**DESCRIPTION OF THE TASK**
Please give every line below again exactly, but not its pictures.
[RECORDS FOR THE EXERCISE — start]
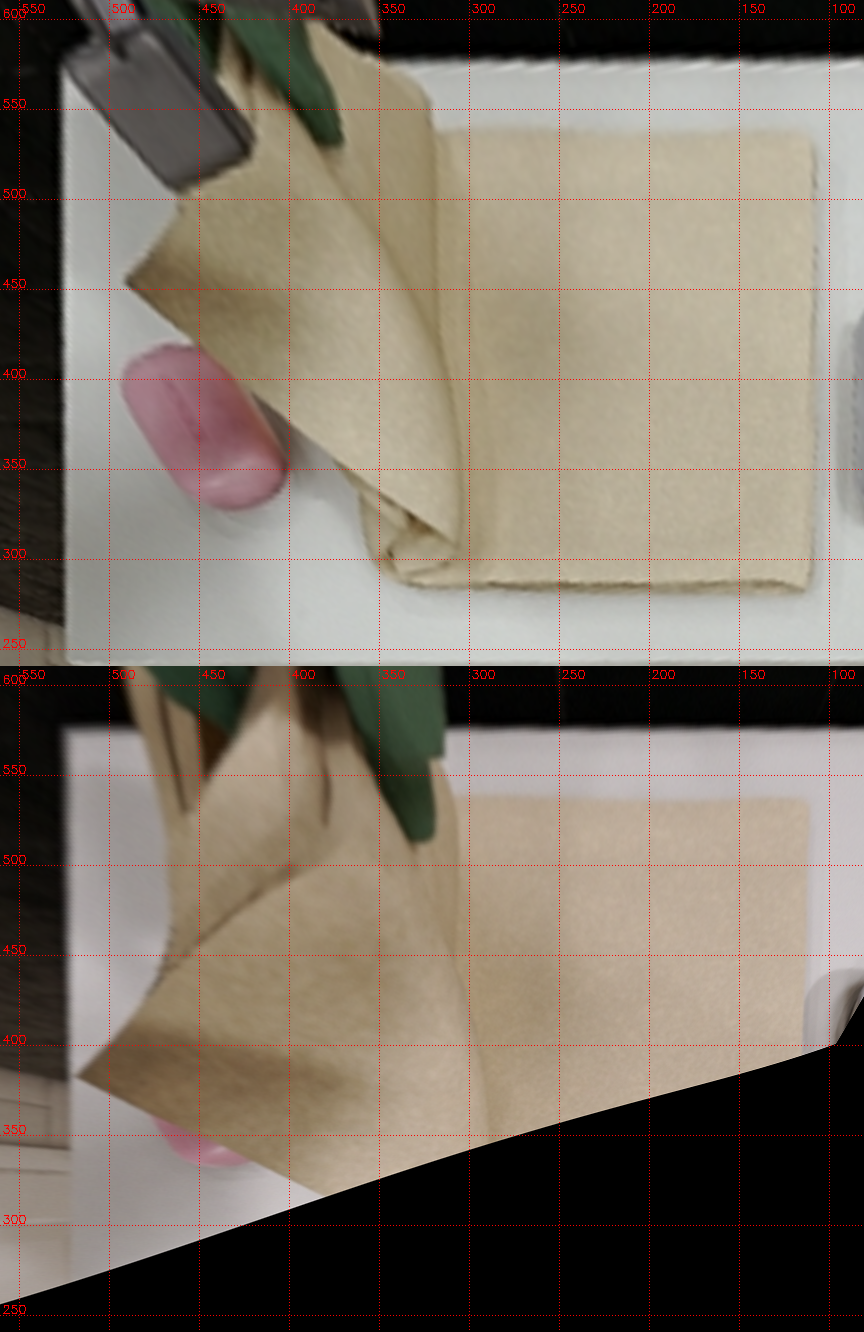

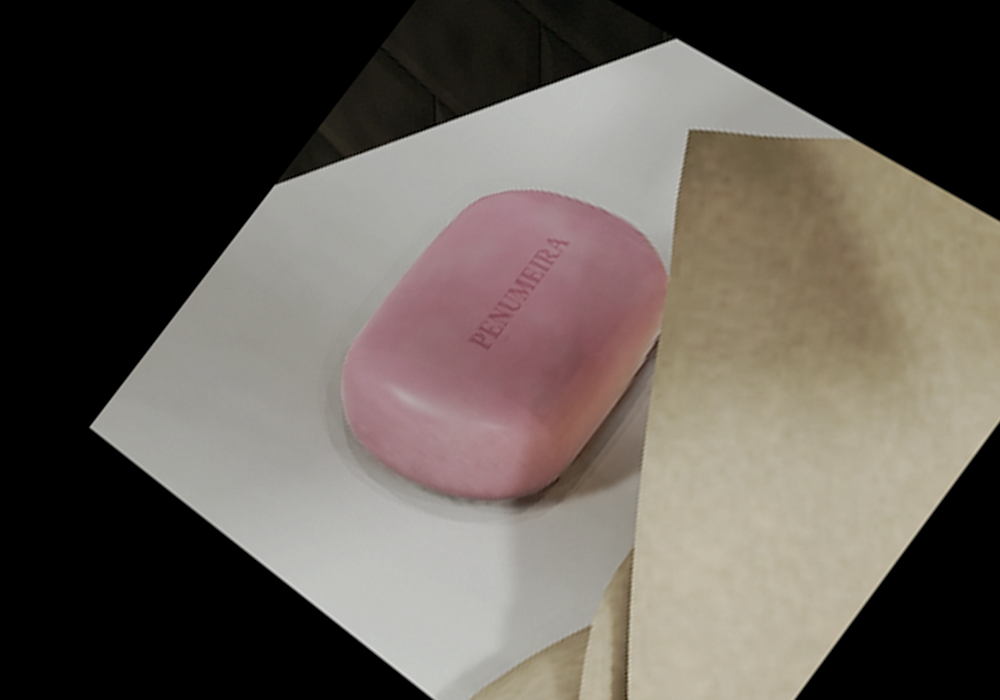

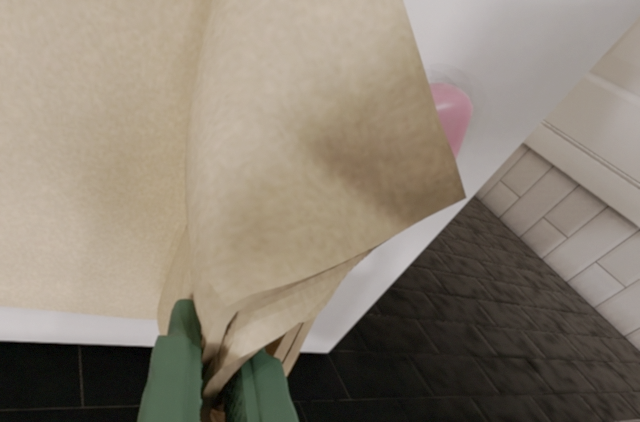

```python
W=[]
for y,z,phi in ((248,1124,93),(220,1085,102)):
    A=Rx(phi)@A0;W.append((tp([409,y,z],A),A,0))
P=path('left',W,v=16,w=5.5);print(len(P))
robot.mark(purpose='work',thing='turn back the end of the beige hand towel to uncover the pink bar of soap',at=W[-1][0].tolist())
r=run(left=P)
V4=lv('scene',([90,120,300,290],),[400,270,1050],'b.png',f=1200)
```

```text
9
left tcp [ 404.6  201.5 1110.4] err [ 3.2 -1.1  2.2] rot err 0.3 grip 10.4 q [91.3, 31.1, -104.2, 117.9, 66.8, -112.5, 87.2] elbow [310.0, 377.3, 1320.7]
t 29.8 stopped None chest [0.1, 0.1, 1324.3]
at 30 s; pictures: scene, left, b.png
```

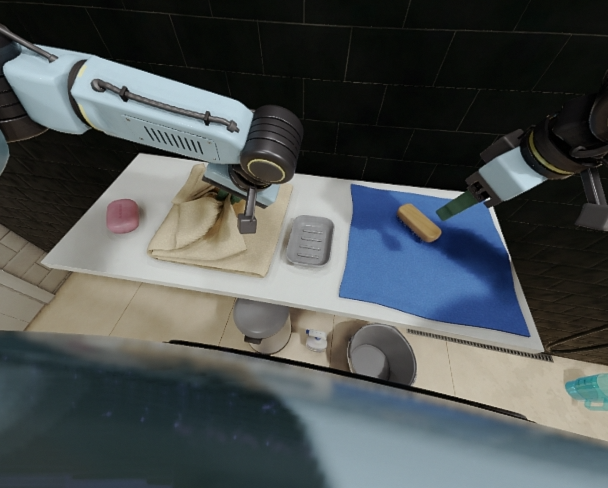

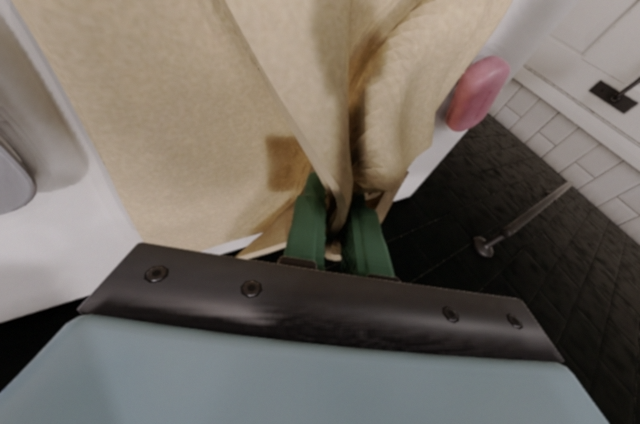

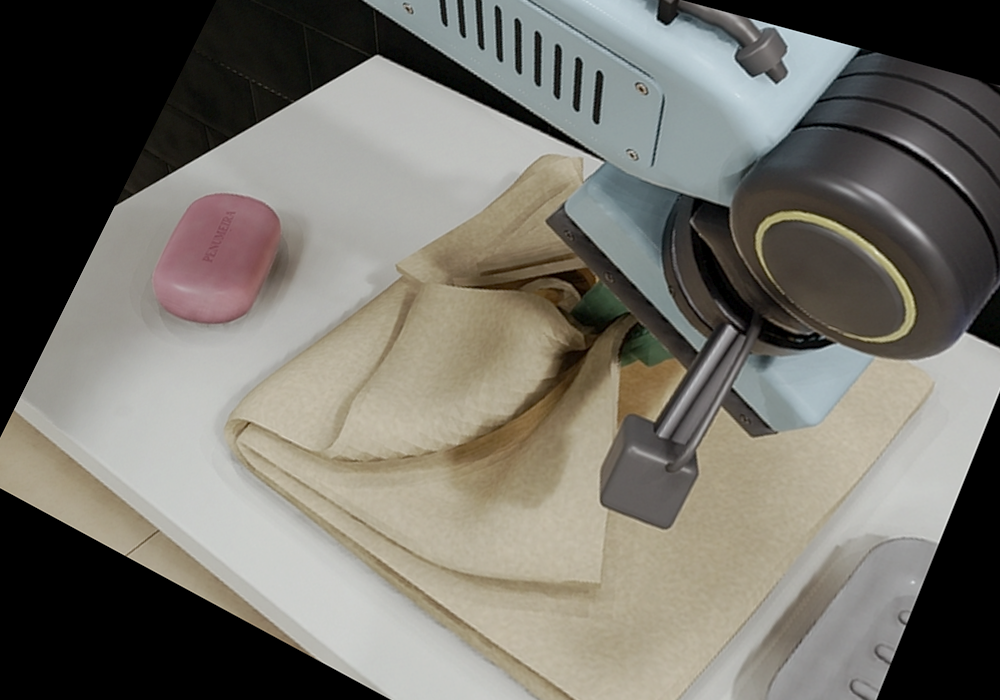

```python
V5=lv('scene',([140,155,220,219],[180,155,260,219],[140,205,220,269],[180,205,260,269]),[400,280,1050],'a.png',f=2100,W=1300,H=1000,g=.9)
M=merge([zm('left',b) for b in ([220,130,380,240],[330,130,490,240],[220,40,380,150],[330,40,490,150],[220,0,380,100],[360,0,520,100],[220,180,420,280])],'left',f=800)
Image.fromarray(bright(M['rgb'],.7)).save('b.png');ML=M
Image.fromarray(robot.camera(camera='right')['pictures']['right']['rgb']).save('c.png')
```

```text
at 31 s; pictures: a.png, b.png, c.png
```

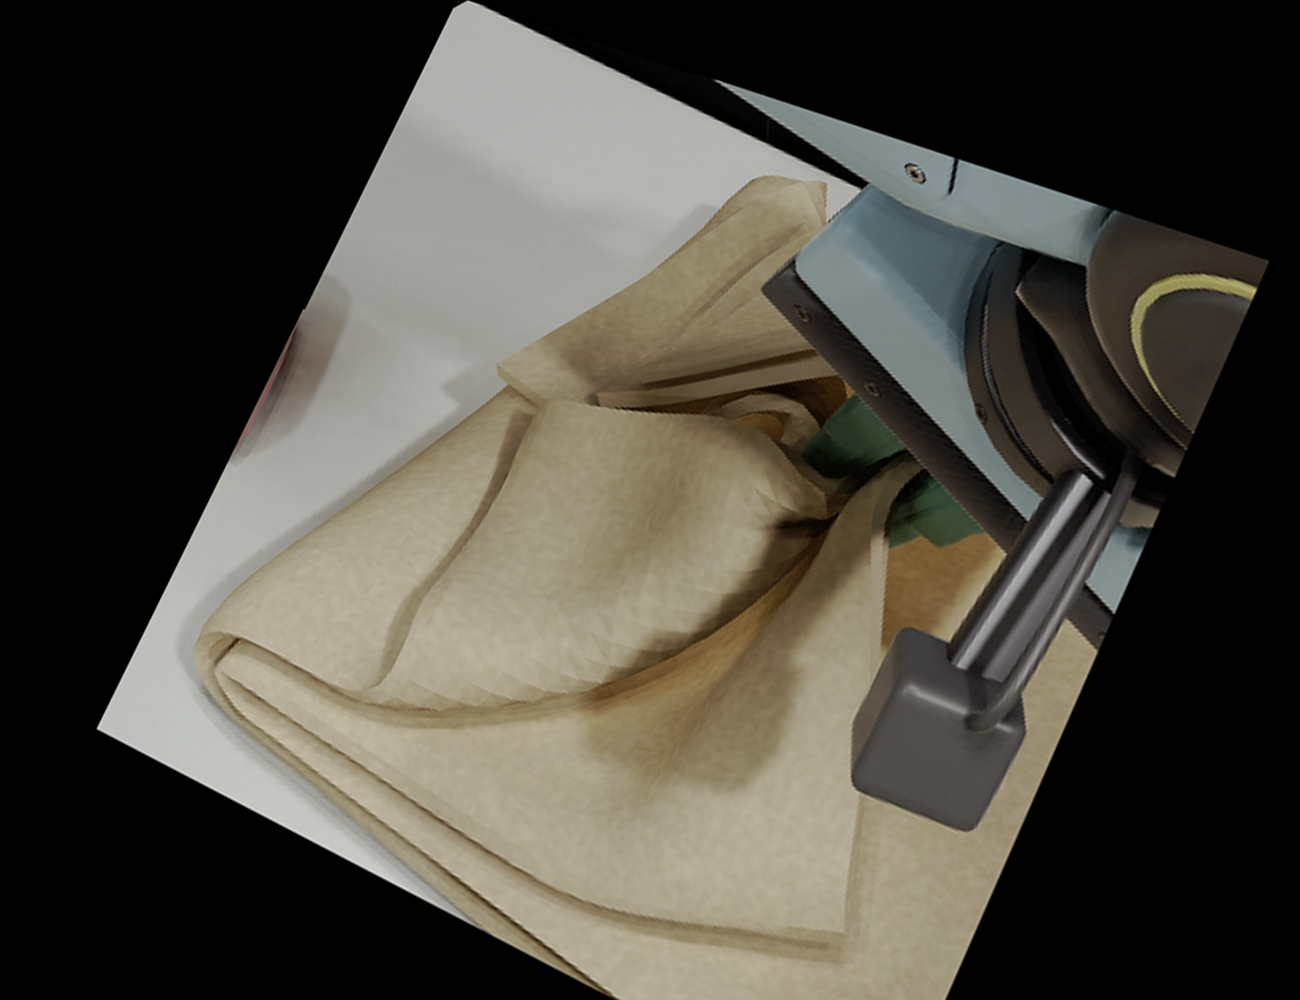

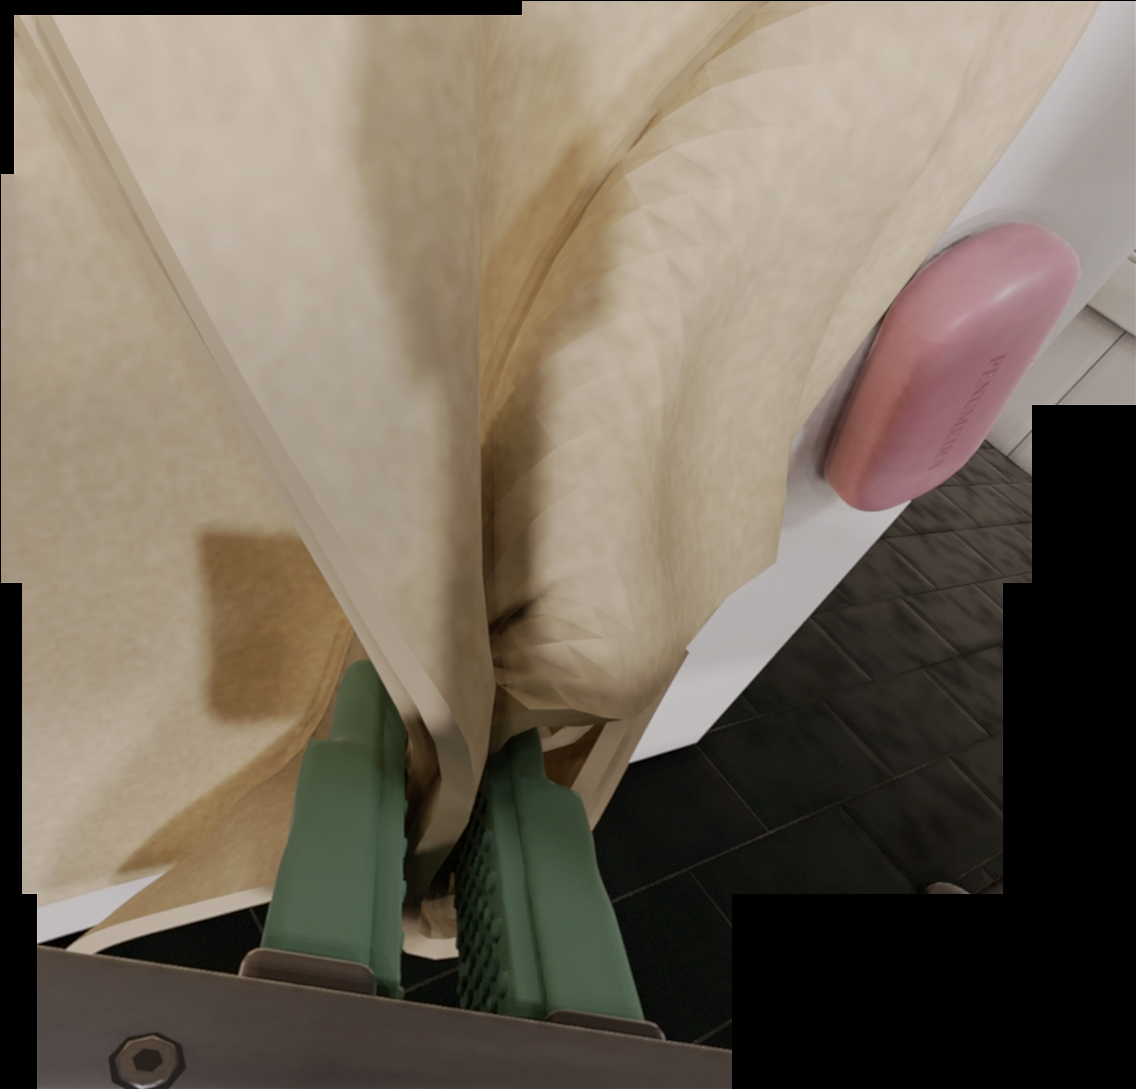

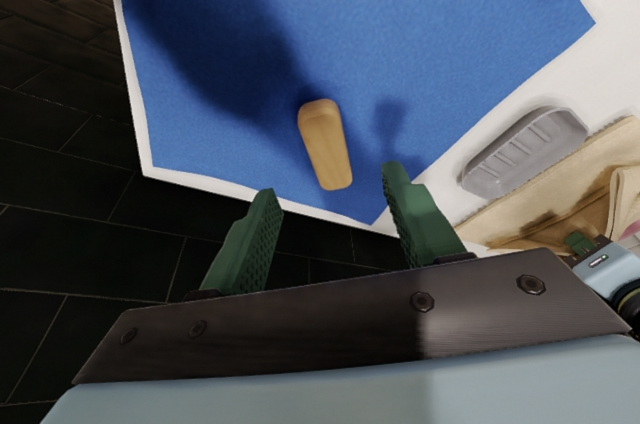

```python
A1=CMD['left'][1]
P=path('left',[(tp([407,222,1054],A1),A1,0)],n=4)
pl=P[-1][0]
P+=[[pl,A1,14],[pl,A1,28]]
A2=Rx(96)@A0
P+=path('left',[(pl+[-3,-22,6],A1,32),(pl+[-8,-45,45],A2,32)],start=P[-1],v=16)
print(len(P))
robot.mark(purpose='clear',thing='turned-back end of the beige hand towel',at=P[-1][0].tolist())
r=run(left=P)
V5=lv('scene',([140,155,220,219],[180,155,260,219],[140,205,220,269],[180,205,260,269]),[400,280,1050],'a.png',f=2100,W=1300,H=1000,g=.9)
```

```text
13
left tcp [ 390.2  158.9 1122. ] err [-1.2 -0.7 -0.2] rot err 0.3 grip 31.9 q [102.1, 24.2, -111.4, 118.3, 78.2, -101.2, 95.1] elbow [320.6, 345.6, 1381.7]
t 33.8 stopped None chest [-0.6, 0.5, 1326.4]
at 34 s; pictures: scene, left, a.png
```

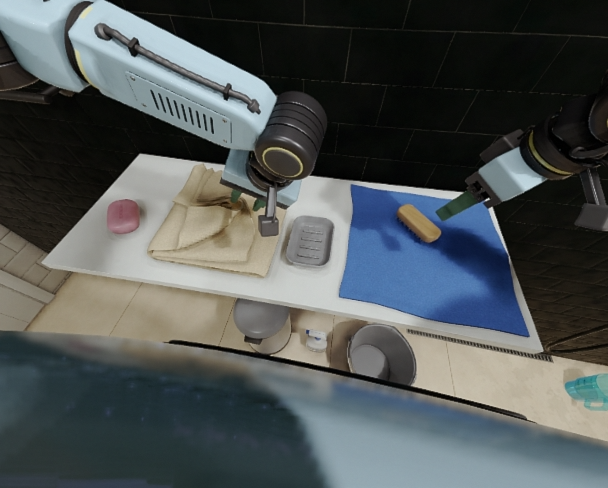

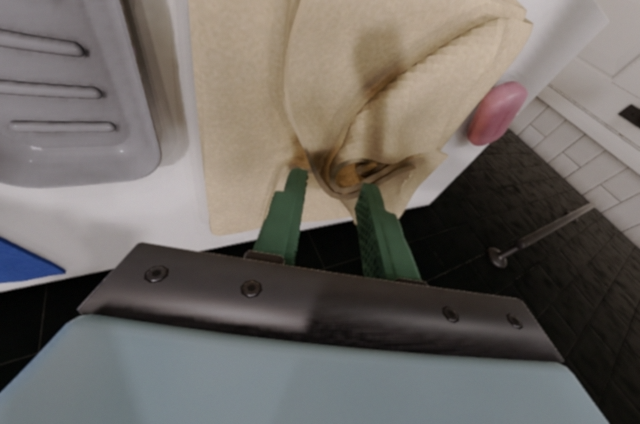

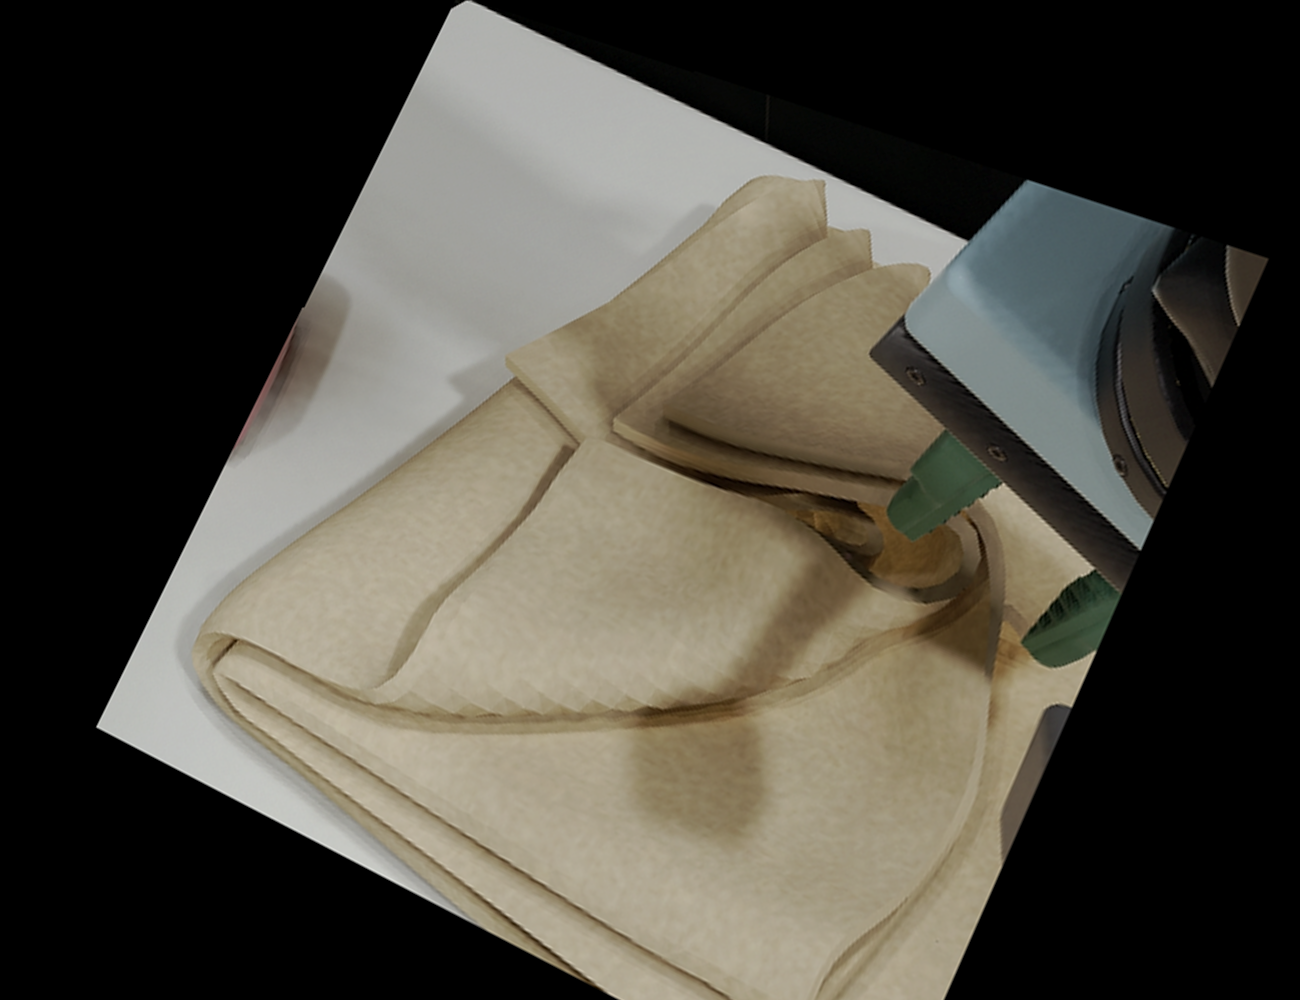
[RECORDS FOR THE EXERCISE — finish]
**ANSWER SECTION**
```python
W=[]
for y,z,phi in ((248,1124,93),(220,1085,102)):
    A=Rx(phi)@A0;W.append((tp([409,y,z],A),A,0))
P=path('left',W,v=16,w=5.5);print(len(P))
robot.mark(purpose='work',thing='turn back the end of the beige hand towel to uncover the pink bar of soap',at=W[-1][0].tolist())
r=run(left=P)
V4=lv('scene',([90,120,300,290],),[400,270,1050],'b.png',f=1200)
```

```text
9
left tcp [ 404.6  201.5 1110.4] err [ 3.2 -1.1  2.2] rot err 0.3 grip 10.4 q [91.3, 31.1, -104.2, 117.9, 66.8, -112.5, 87.2] elbow [310.0, 377.3, 1320.7]
t 29.8 stopped None chest [0.1, 0.1, 1324.3]
at 30 s; pictures: scene, left, b.png
```




```python
V5=lv('scene',([140,155,220,219],[180,155,260,219],[140,205,220,269],[180,205,260,269]),[400,280,1050],'a.png',f=2100,W=1300,H=1000,g=.9)
M=merge([zm('left',b) for b in ([220,130,380,240],[330,130,490,240],[220,40,380,150],[330,40,490,150],[220,0,380,100],[360,0,520,100],[220,180,420,280])],'left',f=800)
Image.fromarray(bright(M['rgb'],.7)).save('b.png');ML=M
Image.fromarray(robot.camera(camera='right')['pictures']['right']['rgb']).save('c.png')
```

```text
at 31 s; pictures: a.png, b.png, c.png
```




```python
A1=CMD['left'][1]
P=path('left',[(tp([407,222,1054],A1),A1,0)],n=4)
pl=P[-1][0]
P+=[[pl,A1,14],[pl,A1,28]]
A2=Rx(96)@A0
P+=path('left',[(pl+[-3,-22,6],A1,32),(pl+[-8,-45,45],A2,32)],start=P[-1],v=16)
print(len(P))
robot.mark(purpose='clear',thing='turned-back end of the beige hand towel',at=P[-1][0].tolist())
r=run(left=P)
V5=lv('scene',([140,155,220,219],[180,155,260,219],[140,205,220,269],[180,205,260,269]),[400,280,1050],'a.png',f=2100,W=1300,H=1000,g=.9)
```

```text
13
left tcp [ 390.2  158.9 1122. ] err [-1.2 -0.7 -0.2] rot err 0.3 grip 31.9 q [102.1, 24.2, -111.4, 118.3, 78.2, -101.2, 95.1] elbow [320.6, 345.6, 1381.7]
t 33.8 stopped None chest [-0.6, 0.5, 1326.4]
at 34 s; pictures: scene, left, a.png
```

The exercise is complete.